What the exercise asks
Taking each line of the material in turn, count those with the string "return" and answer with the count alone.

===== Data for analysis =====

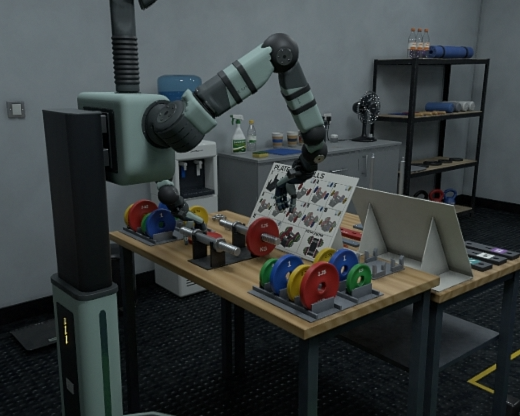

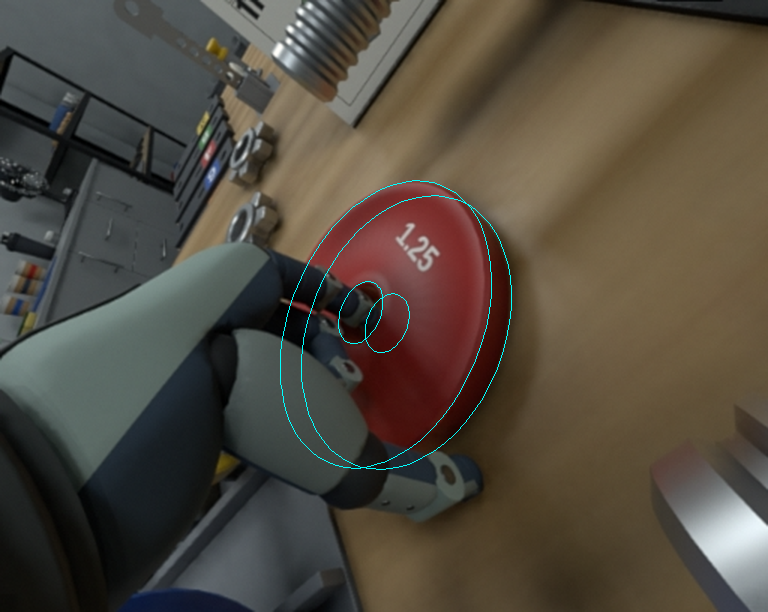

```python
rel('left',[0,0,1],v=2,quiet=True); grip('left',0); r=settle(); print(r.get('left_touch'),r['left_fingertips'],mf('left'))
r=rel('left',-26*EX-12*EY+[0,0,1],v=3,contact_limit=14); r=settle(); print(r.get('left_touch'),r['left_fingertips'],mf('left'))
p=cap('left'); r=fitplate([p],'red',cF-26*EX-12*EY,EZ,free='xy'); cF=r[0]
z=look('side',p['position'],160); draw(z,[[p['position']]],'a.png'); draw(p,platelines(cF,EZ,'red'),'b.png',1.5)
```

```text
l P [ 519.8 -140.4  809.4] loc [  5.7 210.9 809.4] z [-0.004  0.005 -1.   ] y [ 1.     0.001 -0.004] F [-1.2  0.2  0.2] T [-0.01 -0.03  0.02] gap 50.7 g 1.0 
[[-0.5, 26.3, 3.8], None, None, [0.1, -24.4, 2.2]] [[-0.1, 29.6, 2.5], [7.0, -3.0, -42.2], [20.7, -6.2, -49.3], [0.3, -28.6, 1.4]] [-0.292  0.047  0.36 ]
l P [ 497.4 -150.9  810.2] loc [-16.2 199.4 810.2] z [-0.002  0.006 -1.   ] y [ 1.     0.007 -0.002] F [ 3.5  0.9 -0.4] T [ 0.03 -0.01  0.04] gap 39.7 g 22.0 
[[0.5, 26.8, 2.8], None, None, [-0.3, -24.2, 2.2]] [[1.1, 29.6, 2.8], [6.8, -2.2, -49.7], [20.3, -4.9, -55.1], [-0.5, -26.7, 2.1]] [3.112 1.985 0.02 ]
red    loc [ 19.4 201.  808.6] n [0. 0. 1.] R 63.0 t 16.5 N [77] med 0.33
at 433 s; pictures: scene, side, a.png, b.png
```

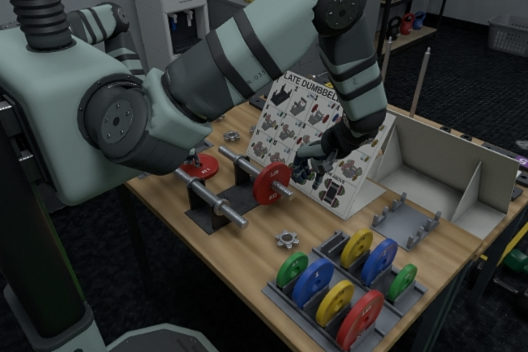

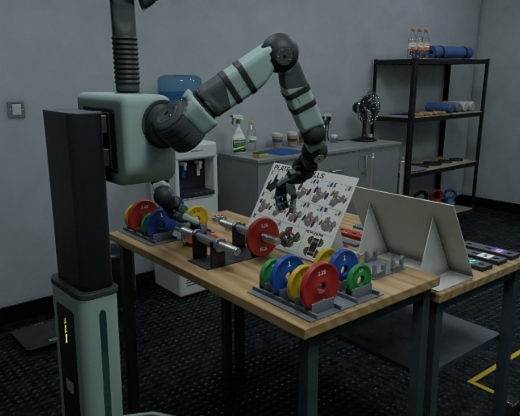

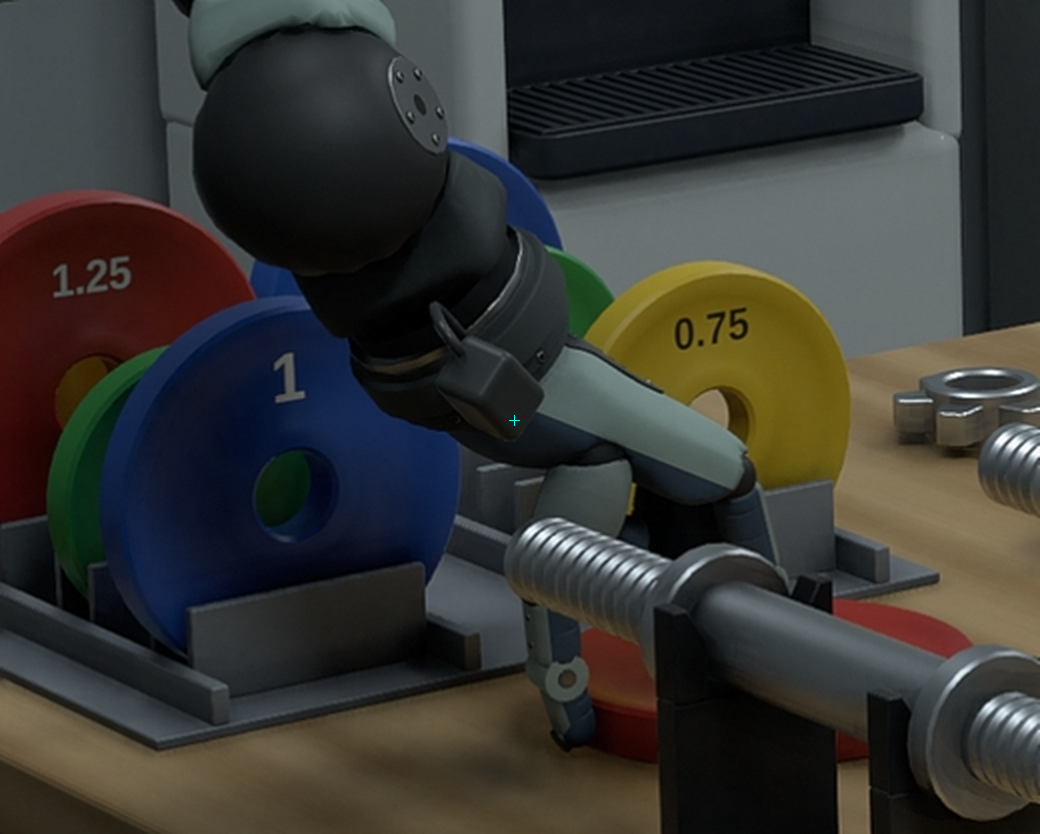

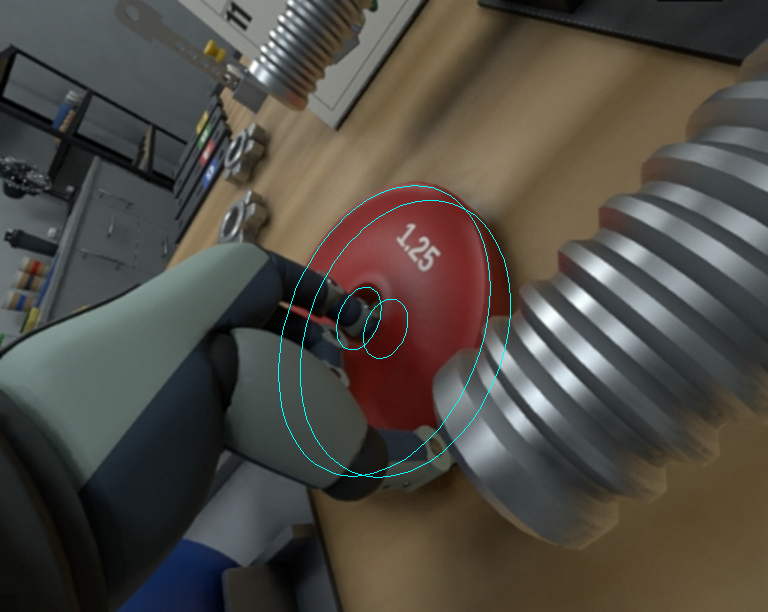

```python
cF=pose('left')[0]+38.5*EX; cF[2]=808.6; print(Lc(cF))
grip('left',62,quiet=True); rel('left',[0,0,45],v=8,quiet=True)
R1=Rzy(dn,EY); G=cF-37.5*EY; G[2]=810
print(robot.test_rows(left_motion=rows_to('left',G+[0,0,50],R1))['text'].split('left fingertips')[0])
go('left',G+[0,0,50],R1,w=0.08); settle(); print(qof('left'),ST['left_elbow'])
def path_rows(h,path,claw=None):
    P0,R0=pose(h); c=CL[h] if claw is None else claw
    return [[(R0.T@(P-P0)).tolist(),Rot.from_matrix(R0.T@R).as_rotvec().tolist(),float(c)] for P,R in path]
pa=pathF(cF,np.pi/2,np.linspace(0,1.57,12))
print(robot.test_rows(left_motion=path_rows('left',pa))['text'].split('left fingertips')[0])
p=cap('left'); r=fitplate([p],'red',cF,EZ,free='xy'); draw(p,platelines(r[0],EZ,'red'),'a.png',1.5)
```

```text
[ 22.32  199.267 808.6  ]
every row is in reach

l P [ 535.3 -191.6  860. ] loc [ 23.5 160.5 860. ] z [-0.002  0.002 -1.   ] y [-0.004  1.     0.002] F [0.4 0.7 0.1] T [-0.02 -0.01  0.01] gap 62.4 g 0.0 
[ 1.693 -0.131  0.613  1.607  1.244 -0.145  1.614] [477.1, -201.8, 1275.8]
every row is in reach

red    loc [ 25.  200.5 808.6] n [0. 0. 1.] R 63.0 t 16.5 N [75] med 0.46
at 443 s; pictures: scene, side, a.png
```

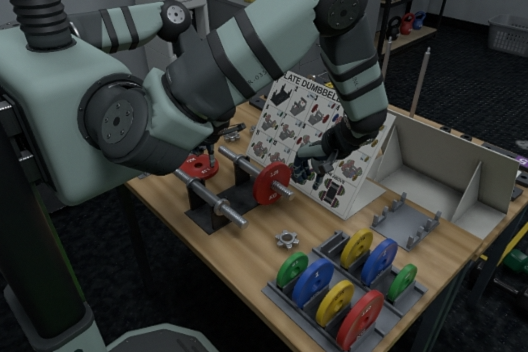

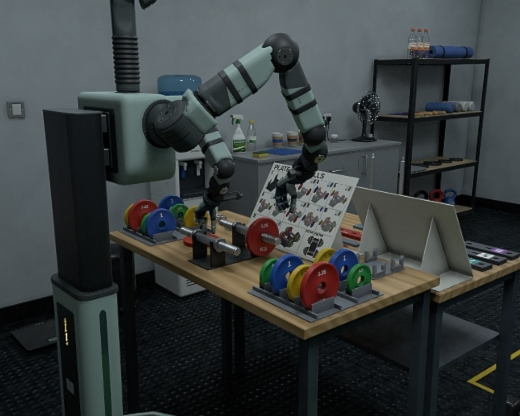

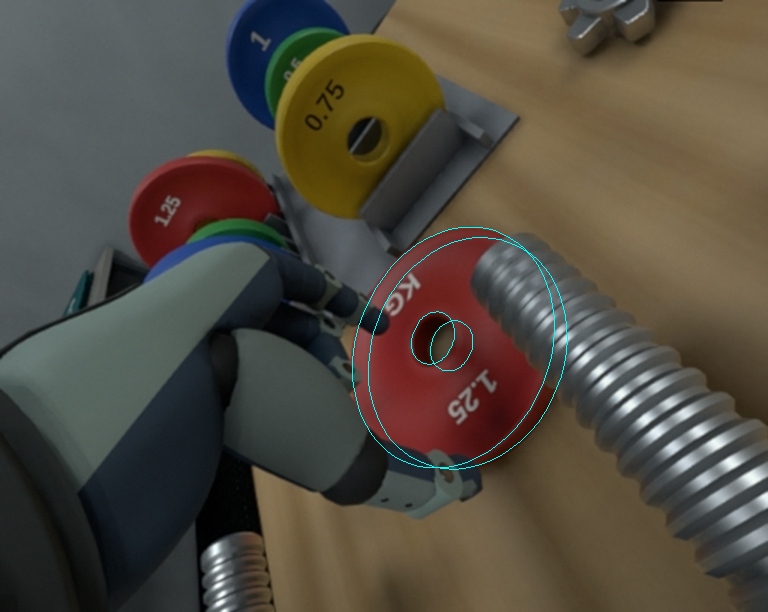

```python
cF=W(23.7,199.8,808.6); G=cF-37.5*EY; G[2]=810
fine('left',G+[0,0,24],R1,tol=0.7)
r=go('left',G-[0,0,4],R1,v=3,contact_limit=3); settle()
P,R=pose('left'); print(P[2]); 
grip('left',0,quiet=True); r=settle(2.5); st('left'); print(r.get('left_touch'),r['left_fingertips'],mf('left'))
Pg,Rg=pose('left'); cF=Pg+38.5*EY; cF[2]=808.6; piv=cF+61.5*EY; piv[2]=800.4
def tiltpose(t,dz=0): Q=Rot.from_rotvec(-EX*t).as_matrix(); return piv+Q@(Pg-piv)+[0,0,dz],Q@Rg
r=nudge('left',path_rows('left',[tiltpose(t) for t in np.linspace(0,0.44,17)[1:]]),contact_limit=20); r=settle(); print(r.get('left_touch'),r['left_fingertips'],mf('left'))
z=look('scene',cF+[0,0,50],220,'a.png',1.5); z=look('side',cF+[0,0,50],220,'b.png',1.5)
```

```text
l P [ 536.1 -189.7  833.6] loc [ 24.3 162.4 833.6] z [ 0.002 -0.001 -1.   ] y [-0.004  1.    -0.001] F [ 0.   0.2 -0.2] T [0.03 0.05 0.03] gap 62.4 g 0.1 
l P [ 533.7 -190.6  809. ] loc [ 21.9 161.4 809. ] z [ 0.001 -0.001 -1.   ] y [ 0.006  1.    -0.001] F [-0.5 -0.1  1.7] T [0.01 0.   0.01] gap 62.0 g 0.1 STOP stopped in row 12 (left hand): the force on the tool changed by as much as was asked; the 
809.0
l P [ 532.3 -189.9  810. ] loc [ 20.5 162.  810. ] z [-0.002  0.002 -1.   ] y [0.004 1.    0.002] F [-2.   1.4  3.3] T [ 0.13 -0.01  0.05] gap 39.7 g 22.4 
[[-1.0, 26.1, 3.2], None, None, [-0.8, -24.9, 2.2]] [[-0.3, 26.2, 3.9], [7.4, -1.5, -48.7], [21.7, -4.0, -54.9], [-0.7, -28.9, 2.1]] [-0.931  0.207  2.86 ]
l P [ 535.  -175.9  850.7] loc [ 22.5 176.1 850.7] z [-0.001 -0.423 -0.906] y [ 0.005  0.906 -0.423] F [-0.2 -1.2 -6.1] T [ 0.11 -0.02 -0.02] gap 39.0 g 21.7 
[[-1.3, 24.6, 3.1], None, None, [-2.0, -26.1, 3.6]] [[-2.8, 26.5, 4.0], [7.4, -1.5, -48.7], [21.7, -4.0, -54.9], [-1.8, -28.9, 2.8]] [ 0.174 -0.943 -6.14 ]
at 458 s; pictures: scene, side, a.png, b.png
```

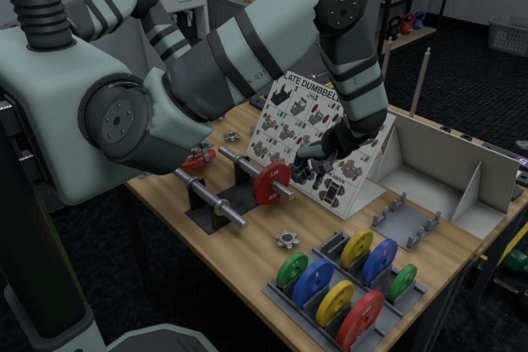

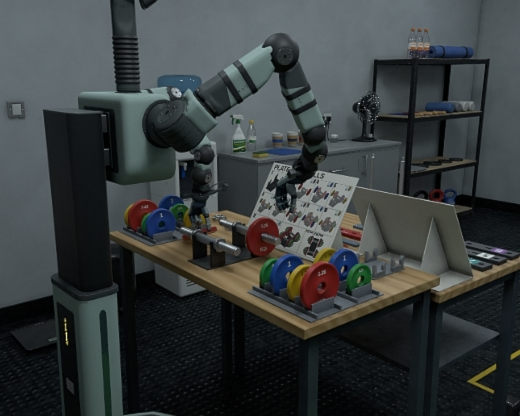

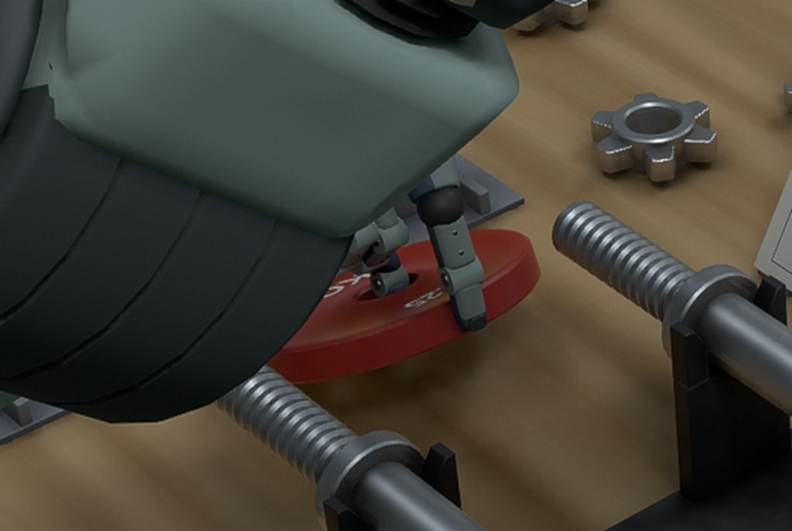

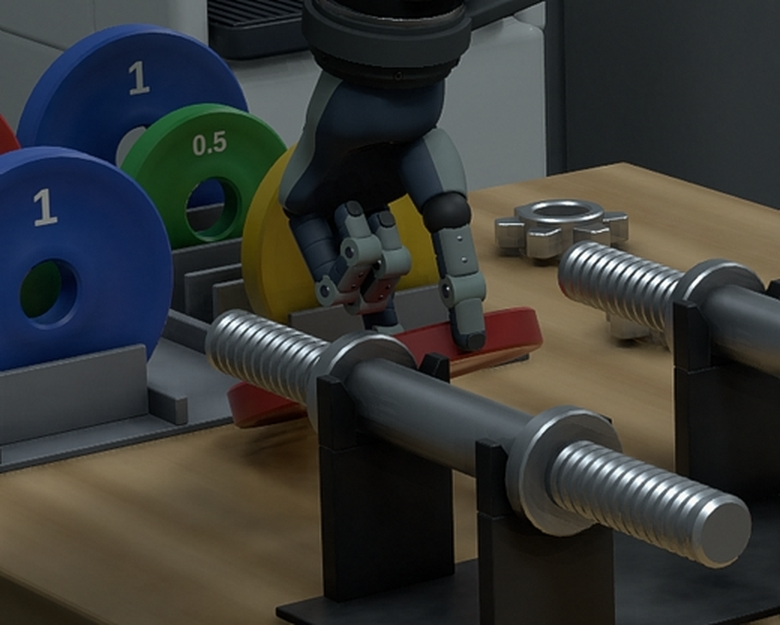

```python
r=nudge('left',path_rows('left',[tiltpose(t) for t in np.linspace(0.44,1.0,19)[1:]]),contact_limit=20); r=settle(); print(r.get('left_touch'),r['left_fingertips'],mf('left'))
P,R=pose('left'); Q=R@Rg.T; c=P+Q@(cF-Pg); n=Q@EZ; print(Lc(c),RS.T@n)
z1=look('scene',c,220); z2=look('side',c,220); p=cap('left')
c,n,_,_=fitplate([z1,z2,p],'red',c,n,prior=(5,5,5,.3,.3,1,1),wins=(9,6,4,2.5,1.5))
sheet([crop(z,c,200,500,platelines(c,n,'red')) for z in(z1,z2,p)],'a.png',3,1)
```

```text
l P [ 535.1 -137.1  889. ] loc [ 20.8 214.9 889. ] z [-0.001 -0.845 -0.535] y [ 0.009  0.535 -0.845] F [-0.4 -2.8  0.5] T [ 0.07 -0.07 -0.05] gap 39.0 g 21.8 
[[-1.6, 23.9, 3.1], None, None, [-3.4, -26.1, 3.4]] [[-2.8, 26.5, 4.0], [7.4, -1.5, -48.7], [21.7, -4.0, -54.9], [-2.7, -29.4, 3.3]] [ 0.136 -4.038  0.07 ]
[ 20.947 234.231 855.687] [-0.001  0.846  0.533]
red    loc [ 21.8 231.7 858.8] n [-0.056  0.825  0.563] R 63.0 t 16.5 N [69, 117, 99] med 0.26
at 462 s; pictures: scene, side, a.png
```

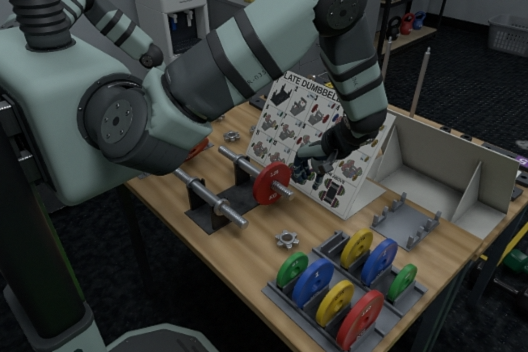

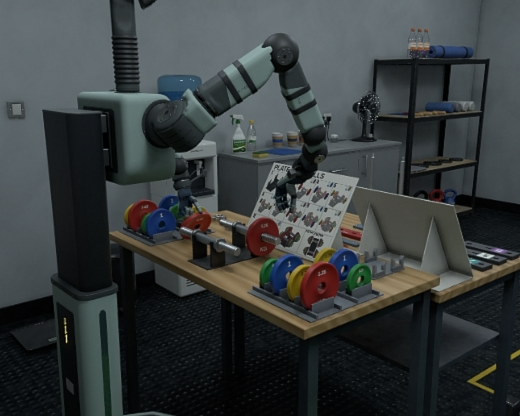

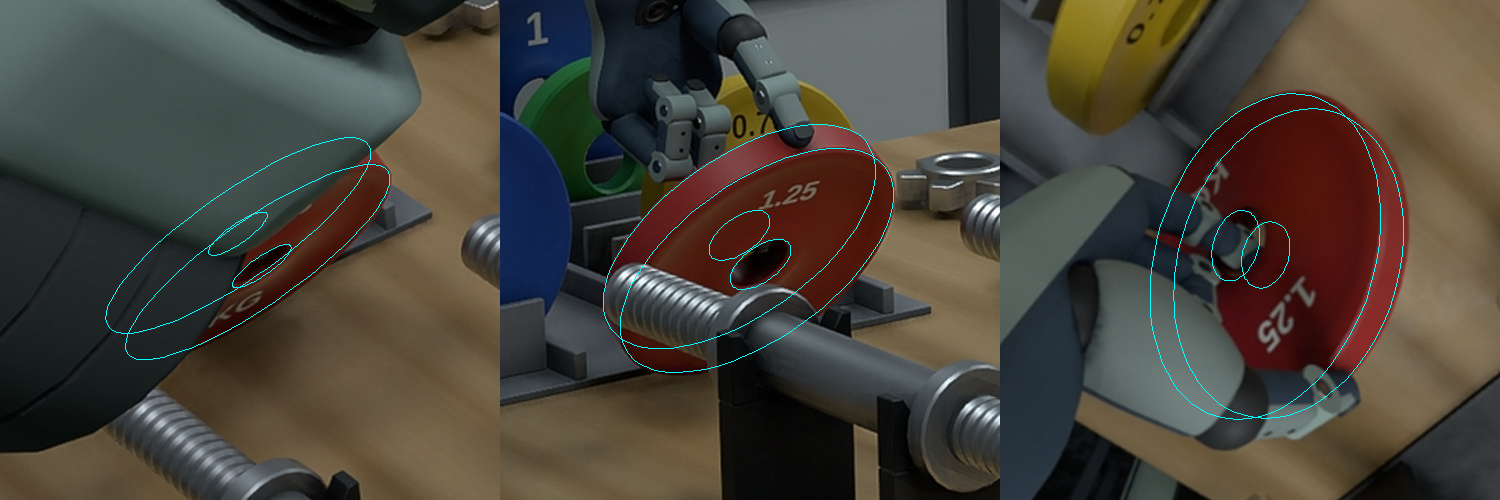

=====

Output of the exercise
2